多紀元徳(藍渓)の長子として生まれる。儒学を井上金峨に、医学を父について修めた。安永6年(1777年)に将軍・徳川家治に目通りが許される。寛政2年(1790年)、老中松平定信にその才を信任され奥医師に抜擢、法眼に叙せられ徳川家斉の侍医となる。寛政3年(1791年)に父の主宰する躋寿館が官立の医学館になると、その助教として医官の子弟の教育にあたった。寛政6年(1794年)に御匙見習となる。寛政11年(1799年)に父が致仕し家督を相続する。同年8月には同族の吉田沢庵とともに御匙役となった。享和元年(1801年)、医官の選抜に関して不満を直言したため、奥医師を免ぜられて寄合医師に左遷された。
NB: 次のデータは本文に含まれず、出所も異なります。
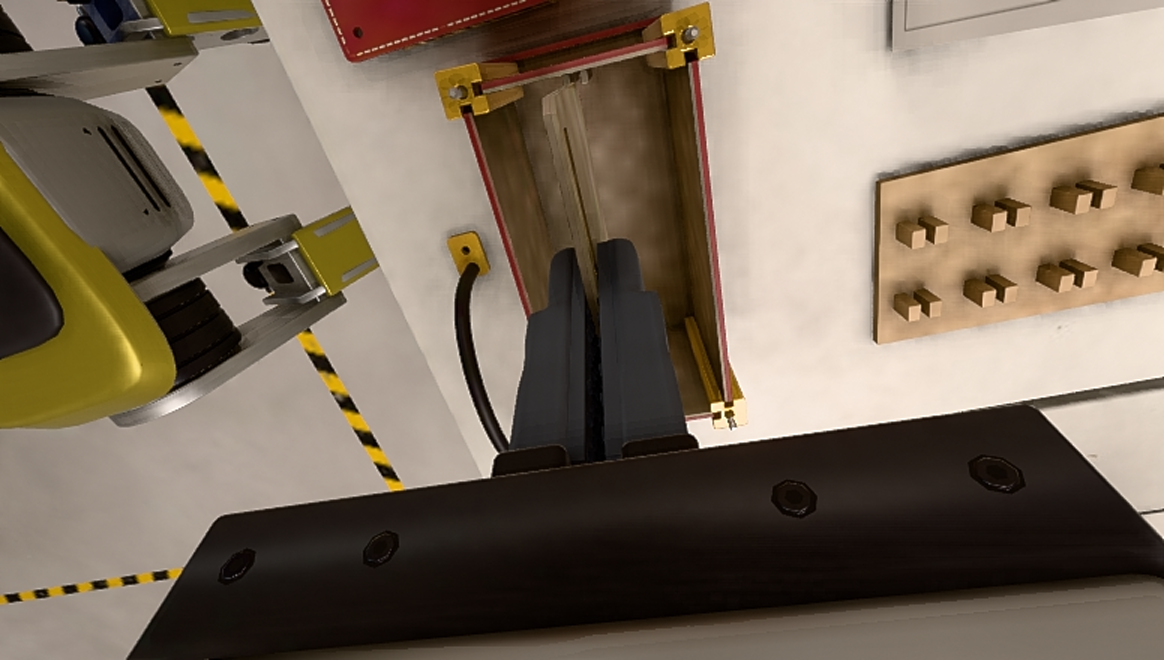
文化3年(1806年)に医学館が類焼し、下谷新橋通(向柳原町)に再建し転居した。文化7年(1810年)に再び奥医師として召し出されたが、その年の12月2日に急死した。享年56。墓は城官寺(東京都北区上中里一丁目)にある。
考証学者などと交わり、古医学書の蒐集・校訂・覆刻につとめ、のちの伊沢蘭軒・多紀元堅・小島宝素・渋江抽斎・森立之らにみる考証医学を確立した。
元簡はまた、長く不明になっていた「本草和名」上下2巻全18編の古写本を紅葉山文庫から発見し、同書が再び世に伝えられるようになった。
多紀元悳原撰「観聚方」80巻から記述を精選して『観聚方要補』10巻を編纂しようとしたが急逝したため、元胤・元堅兄弟に引き継がれ、文政2年(1819年)に元簡の遺稿として刊行された[1]。その後、精度向上のために宋版・古鈔の善本医書の資料収集が進められ、元堅と元昕(元胤の嗣子)により安政4年(1857年)に増訂版『観聚方要補』が刊行された[1]。